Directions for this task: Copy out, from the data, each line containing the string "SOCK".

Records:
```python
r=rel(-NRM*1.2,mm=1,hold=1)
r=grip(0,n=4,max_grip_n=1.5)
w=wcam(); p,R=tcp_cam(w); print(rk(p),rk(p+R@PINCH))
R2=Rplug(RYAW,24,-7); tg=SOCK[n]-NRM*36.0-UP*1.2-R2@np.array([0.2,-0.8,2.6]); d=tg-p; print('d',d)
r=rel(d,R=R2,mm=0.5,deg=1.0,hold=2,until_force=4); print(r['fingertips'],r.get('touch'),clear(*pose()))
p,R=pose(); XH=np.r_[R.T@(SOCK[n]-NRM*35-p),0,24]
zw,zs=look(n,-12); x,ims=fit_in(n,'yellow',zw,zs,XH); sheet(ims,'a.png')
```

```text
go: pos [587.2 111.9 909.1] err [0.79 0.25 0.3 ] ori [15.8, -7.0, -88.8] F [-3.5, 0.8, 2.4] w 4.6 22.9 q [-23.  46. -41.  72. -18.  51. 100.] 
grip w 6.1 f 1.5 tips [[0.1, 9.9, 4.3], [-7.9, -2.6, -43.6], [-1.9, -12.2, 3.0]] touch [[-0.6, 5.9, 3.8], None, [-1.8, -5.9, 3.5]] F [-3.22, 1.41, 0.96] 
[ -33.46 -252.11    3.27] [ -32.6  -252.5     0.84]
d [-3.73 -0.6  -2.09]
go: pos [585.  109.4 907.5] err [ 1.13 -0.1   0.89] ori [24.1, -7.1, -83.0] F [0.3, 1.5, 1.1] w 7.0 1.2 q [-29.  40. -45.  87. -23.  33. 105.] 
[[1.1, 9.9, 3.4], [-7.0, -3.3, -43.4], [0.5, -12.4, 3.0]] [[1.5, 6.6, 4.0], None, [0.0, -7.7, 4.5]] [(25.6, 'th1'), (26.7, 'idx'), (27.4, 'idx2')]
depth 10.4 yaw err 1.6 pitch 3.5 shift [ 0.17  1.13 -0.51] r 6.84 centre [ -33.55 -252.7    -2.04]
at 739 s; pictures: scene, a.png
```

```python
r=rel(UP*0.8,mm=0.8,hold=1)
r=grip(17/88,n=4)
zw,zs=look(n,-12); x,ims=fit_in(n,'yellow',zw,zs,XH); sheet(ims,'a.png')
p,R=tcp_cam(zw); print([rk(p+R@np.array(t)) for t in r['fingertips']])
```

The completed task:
R2=Rplug(RYAW,24,-7); tg=SOCK[n]-NRM*36.0-UP*1.2-R2@np.array([0.2,-0.8,2.6]); d=tg-p; print('d',d)
p,R=pose(); XH=np.r_[R.T@(SOCK[n]-NRM*35-p),0,24]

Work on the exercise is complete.